Hoe diep de provinciegrenzen in het bewustzijn van de bevolking verankerd zijn moge blijken uit het volgende voorbeeld. Enkele jaren geleden nam ik deel aan een onderzoek van het Sociologisch Instituut van de Rijksuniversiteit te Utrecht in Belgisch en Nederlands Limburg. Tijdens dit onderzoek bleek, dat in Midden-Limburg door oudere mensen van bewoners van Noord-Limburg nog altijd gezegd wordt, dat zij ‘van de Gelderse kant komen’. Dit hangt samen met het feit, dat sommige delen van het tegenwoordige Noord-Limburg vroeger tot het zuiden van Gelderland behoorden. Dit is al een paar eeuwen geleden maar men is het kennelijk nog niet geheel vergeten.

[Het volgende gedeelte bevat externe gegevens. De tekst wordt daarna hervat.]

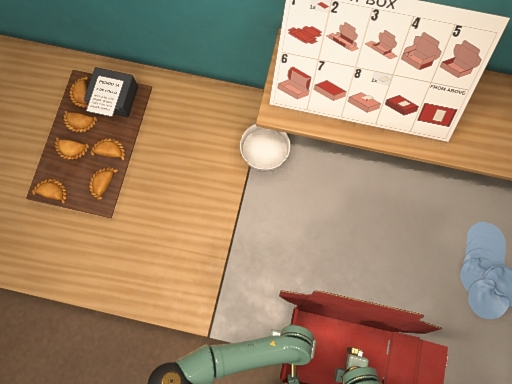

Ook in andere landen spelen deze dingen een rol. In Frankrijk zijn de oude provincies nog altijd niet uit de herinnering van de bevolking verdwenen, ook al zijn ze sedert de dagen van de revolutie vervangen door departementen met geografische namen. Op 19 januari j.l. werden in twee gebieden van de Westduitse deelstaat Nedersaksen verkiezingen gehouden om vast te stellen of deze beide gebieden bij Nedersaksen zouden moeten blijven of zelfstandig dienen te worden. Het betrof het voormalige Hertogdom Oldenburg en het voormalige Vorstendom Schaumburg-Lippe. Onder de leuze ‘wat Napoleon, Bismarck en Hitler hebben laten voortbestaan mag ook de bondsrepubliek niet vernietigen’ spraken zich in Oldenburg 39,0 % en in Schaumburg 39,6 % van de kiezers uit voor autonomie. Dit is veel meer dan de Westduitse konstitutie voorschrijft (25 %) om de bondsdag te dwingen zich met de zaak bezig te houden en de ‘Landeszugehörigkeit’ van de beide gebieden opnieuw te regelen.

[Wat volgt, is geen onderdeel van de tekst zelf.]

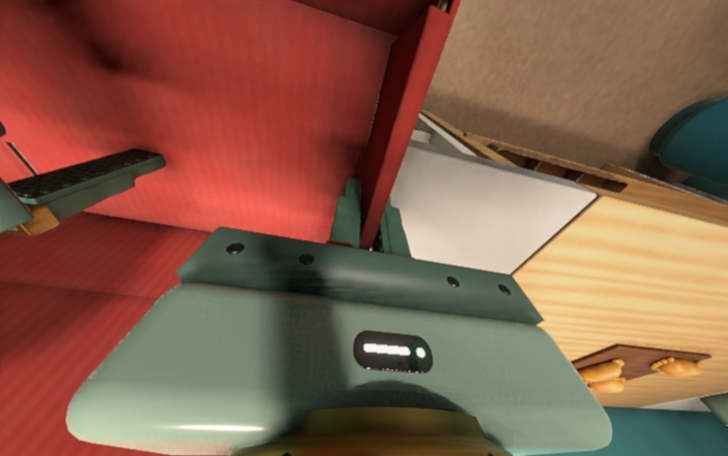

Het is zonder meer duidelijk, dat de betrokken gebieden als afzonderlijke sociaal-ekonomische eenheden geen enkele perspektief bieden. Het ‘Volksentscheid’ is louter op sociaal-emotionele gronden gebaseerd. Het is volledig in strijd met de in de bondsrepubliek al geruime tijd cirkulerende plannen om uit planologische en politicologische overwegingen van Sleeswijk-Holstein, Nedersaksen, Bremen en Hamburg één bondsstaat te maken. Als Oldenburg en Schaumburg-Lippe al zo moeilijk liggen, welke politicus zal het dan wagen de autonomie van de oude Hanzesteden aan te pakken?
Ook in Nederland zal een bestuurlijke herindeling volgens het 44-gewesten plan waarschijnlijk op grote weerstanden stuiten. Het model van de 21 miniprovincies zal nog problemen genoeg met zich meebrengen maar ziet er toch aanvaardbaarder uit. Dit model laat de drie noordelijke provincies met hun sterk provinciaal bewustzijn onaangetast. Twenthe heeft een sterk regionaal besef en kan m.i. zonder sociaal-emotionele moeilijkheden van Overijssel worden afgesplitst. In Gelderland is men er over het algemeen wel van doordrongen in een regionaal sterk gedifferentieerde provincie te leven en zal men een driedeling wellicht wel willen aanvaarden, vooral als de naam Gelderland duidelijk gehandhaafd blijft. In het westen heeft men nog altijd de neiging Holland en Nederland met elkaar te identificeren en voelt men zich meer stedelijk en regionaal dan provinciaal gebonden. Daarentegen zou het een pijnlijke zaak zijn Zeeland van de kaart te doen verdwijnen en er een gewest Scheldemond van te maken. De voorgestelde indeling van de zuidelijke gewesten heeft een historische achtergrond en zal zodoende wellicht acceptabel zijn. Bovendien zouden volgens dit model de zuidelijke gewesten in één landsdeel samengebracht worden.